When Lohiau saw the tears pouring down the face of his wife he asked why
in this time of gladness she wept.
For a long time she did not reply. Then she spoke of the winds with which
she had danced that night-the guardians of Niihau and Kauai, a people
listening to her call, under the ruler of all the winds, the great Lono,
dwelling on the waters.
Then she said: "You are my husband and I am your wife, but the call has
come and I cannot remain with you. I will return to my land--to the
fragrant blossoms of the hala, but I will send one of my younger sisters
to come after you. Before I forsook my land for Kauai I put a charge upon
my young sister to call me before nine days and nights had passed. Now I
hear this call and I must not abide by the great longing of your thought."

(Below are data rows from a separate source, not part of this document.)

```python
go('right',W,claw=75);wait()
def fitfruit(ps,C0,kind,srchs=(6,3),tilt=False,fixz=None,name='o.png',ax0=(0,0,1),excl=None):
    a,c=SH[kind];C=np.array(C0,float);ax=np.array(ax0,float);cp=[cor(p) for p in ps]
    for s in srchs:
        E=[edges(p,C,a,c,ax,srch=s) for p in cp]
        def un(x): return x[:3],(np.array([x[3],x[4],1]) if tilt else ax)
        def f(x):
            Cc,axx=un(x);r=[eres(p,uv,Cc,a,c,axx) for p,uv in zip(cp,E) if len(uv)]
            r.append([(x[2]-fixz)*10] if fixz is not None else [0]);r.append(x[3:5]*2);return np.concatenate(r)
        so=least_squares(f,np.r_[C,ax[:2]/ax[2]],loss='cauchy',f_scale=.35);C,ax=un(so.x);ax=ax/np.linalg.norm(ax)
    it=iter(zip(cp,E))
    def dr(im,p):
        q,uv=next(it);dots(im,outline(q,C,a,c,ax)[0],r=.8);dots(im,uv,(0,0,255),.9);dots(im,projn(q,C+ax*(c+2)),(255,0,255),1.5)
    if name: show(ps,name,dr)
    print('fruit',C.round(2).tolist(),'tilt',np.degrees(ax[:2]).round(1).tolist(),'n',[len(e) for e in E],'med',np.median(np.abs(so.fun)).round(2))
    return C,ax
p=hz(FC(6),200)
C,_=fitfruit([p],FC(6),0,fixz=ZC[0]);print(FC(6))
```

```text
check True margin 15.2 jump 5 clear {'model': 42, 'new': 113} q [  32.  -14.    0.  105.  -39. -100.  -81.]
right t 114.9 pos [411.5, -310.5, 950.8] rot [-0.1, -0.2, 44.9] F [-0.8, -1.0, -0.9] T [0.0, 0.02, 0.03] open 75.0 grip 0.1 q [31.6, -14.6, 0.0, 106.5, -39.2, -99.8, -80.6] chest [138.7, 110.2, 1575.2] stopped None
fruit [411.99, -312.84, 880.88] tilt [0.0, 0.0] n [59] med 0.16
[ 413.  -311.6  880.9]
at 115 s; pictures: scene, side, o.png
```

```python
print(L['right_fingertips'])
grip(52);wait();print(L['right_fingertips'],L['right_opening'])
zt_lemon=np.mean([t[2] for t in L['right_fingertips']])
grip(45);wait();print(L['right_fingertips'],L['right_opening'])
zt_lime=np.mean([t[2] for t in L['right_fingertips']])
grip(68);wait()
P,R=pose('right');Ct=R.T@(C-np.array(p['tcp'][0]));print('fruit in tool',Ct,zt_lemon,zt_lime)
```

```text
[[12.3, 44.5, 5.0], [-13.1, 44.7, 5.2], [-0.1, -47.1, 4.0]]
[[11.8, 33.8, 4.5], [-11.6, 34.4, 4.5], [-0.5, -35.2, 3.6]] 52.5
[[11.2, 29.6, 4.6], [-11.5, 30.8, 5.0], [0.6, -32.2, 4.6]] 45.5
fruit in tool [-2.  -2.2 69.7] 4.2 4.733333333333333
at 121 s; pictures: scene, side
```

Then the queen of fire ceased speaking and began to be lost to Lohiau, who
was marvelling greatly at the fading away of his loved one, As Pele
disappeared peace came to him and all the land of Kauai was filled with
calm and rest.
Pele's spirit passed at once to the body lying in the house thatched with
ti[1] leaves in Puna.
[1. Cordyline terminalis.]
Page 86
Soon she arose and told Hiiaka to call the sisters from the sea and they
would go inland.
Then they gathered around the house in which Pele had slept. Pele told
them they must dance the hula of the lifted tabu, and asked them, one
after the other, to dance, but they all refused until she came to Hiiaka,
who had guarded her during her long sleep. Hiiaka desired to go down to
the beach and bathe with a friend, Hopoe, while the others went inland.
Pele said, "You cannot go unless you first dance for the lifted tabu."
Hiiaka arose and danced gloriously before the hula god and chanted while
she danced--
"Puna dances in the wind.
The forest of Keaau is shaken.
Haena moves quietly.
There is motion on the beach of Nanahuki.
The hula-lea danced by the wife,
Dancing with the sea of Nanahuki.
Perhaps this is a dance of love,
For the friend loved in the sleep."
Pele rejoiced over the skill of her younger sister and was surprised by
the chanted reference to the experiences at Haena. She granted permission
to Hiiaka to remain by the sea with her friend Hopoe, bathing and surf-
riding until a messenger should be sent to call her home to Kilauea. Then
Pele and the other sisters went inland.